Verrier: “Teams should actually be trying to trade for Jrue” is definitely a Ringer take. (Literally. I just talked to someone in the office about it.) But I’m here for it. Holiday is versatile enough to fit on almost any roster. And he’d be a great fit on a team like the Sixers, who need someone who can do a little bit of everything more than they need another mouth to feed on offense. Having said that, I would be surprised if the Pelicans were to move him. The team has been reluctant to bottom out since drafting Davis, and it probably doesn’t want to lose what little momentum the AD era created with fans. But bottoming out is clearly the most prudent approach. FiveThirtyEight has them at a 22 percent chance of making the playoffs—and that’s with a healthy and productive Davis. There appears to be a big advantage to selling in this trade market, and a lot of their rotation (Nikola Mirotic, Julius Randle, Elfrid Payton, etc.) can walk for nothing this summer. Backing into Zion Williamson would make for a nice time-is-a-flat-circle moment, I guess.
Ryan: I think I heard every Knicks fan I know start cutting Lone Star cans into Dell Demps figurines just now. If you had to guess, is there an institutional (meaning: Benson and Loomis) commitment to Demps being the person to oversee the likely complete transformation, if not rebuilding, of the franchise? Or could this be the most interesting, most complicated front-office job on the market come summer?
Verrier: I feel like Demps has been on the chopping block virtually every season since the Bensons took over. (Including last season, until the Pels went on that torrid second-half run and bought Demps a new contract.) But the same problem that existed then exists now: If not him, then who? All of the Pelicans’ top executives hail from the Saints’ side of the org chart, so I’m not sure whom they can turn to to come up with a list of candidates, let alone choose the next steward of the franchise. In years past, Joe Dumars was widely assumed by people outside of New Orleans to be next in line if Demps should go, but only because (a) he was (allegedly) the one telling everyone that and (b) he’s a New Orleans native.

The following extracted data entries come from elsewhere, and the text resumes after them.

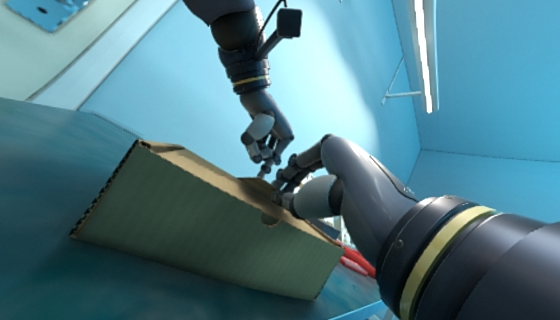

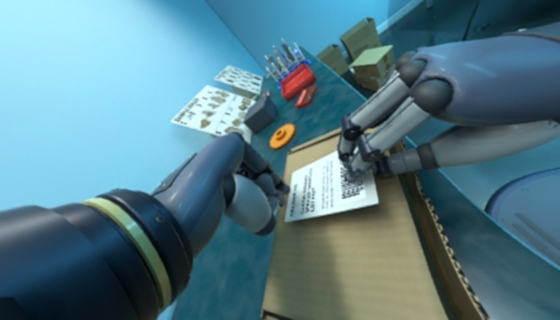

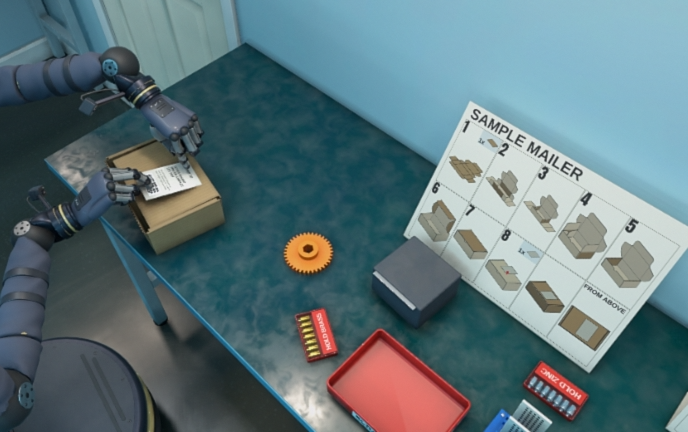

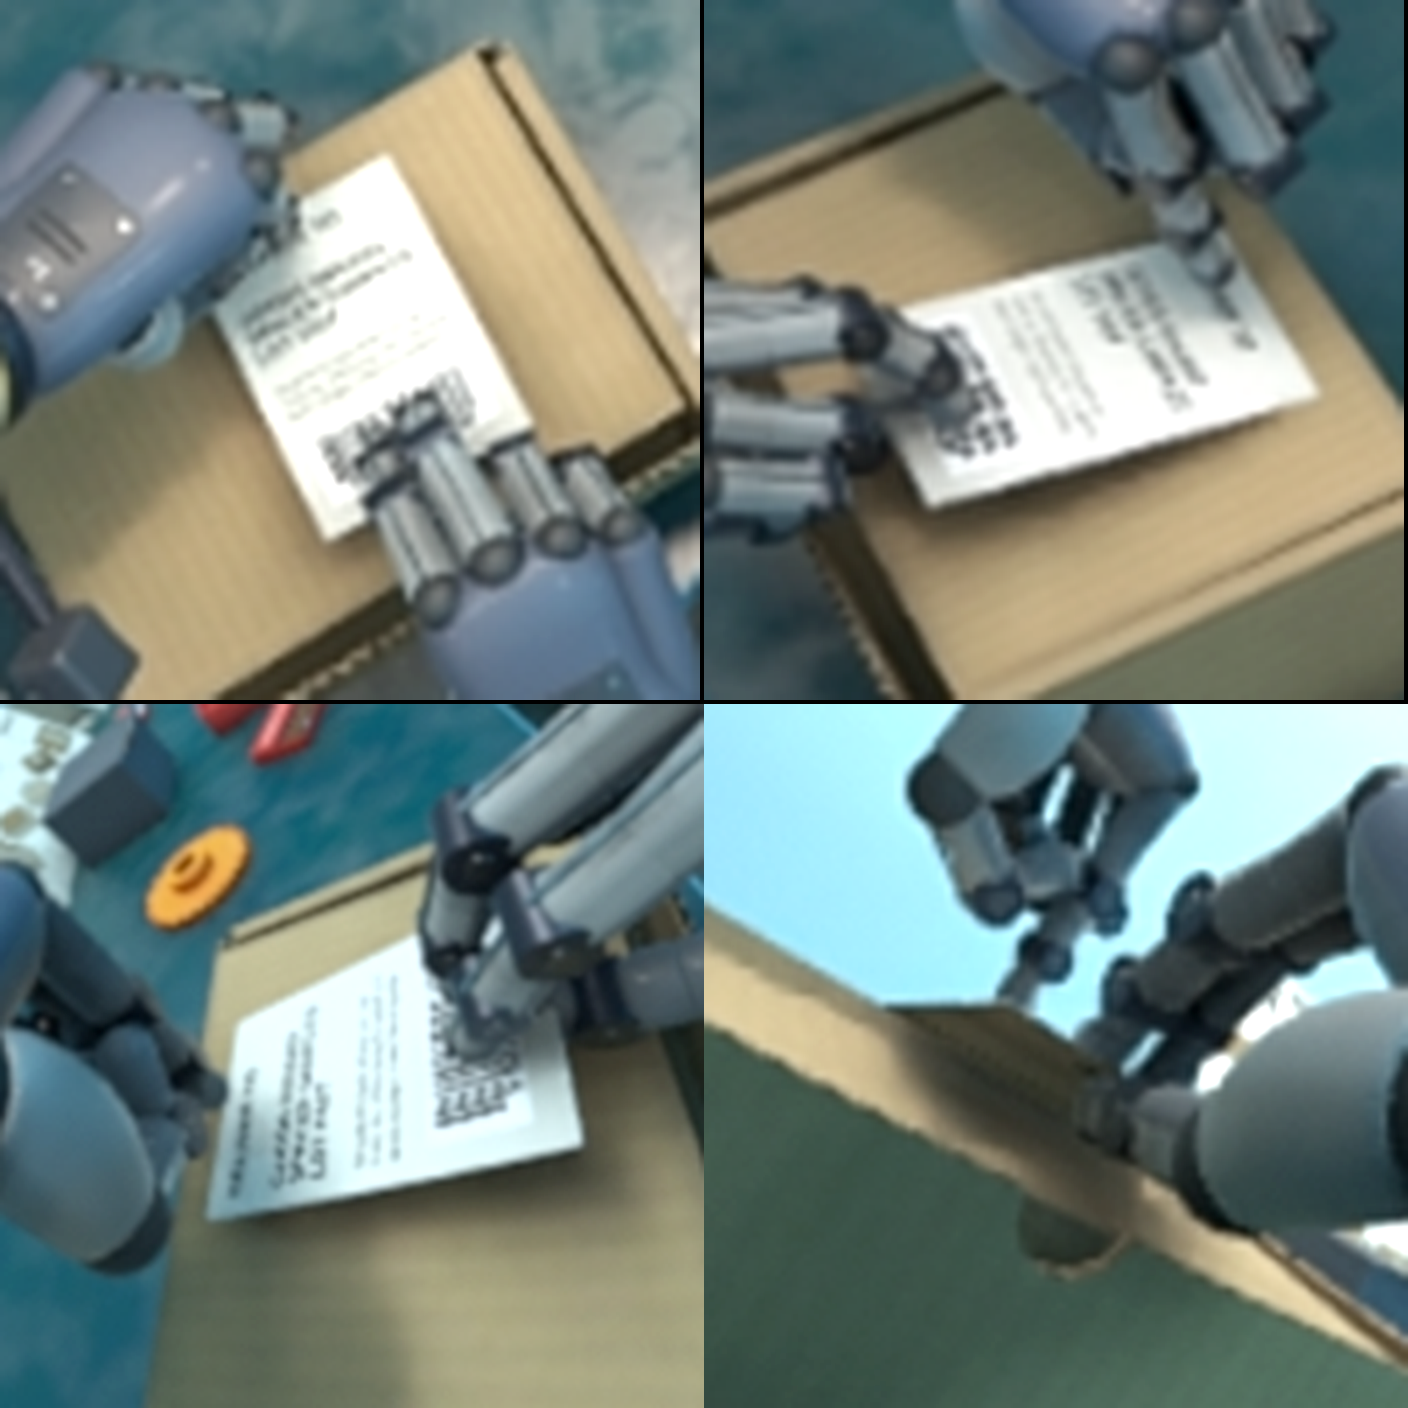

Maybe they’ll turn operations over to Ferry. Or maybe they’ll hire outside consultants, the way a college football program would in this situation. Maybe, just maybe, their naivete will lead them to an outside-the-box candidate with big ideas and they’ll end up with Sam Hinkie. I highly doubt it, considering how conservative they’ve been with things like the luxury tax and their scouting budget, but they need more creative thinking up and down the organization. Otherwise, this vicious cycle may keep repeating itself.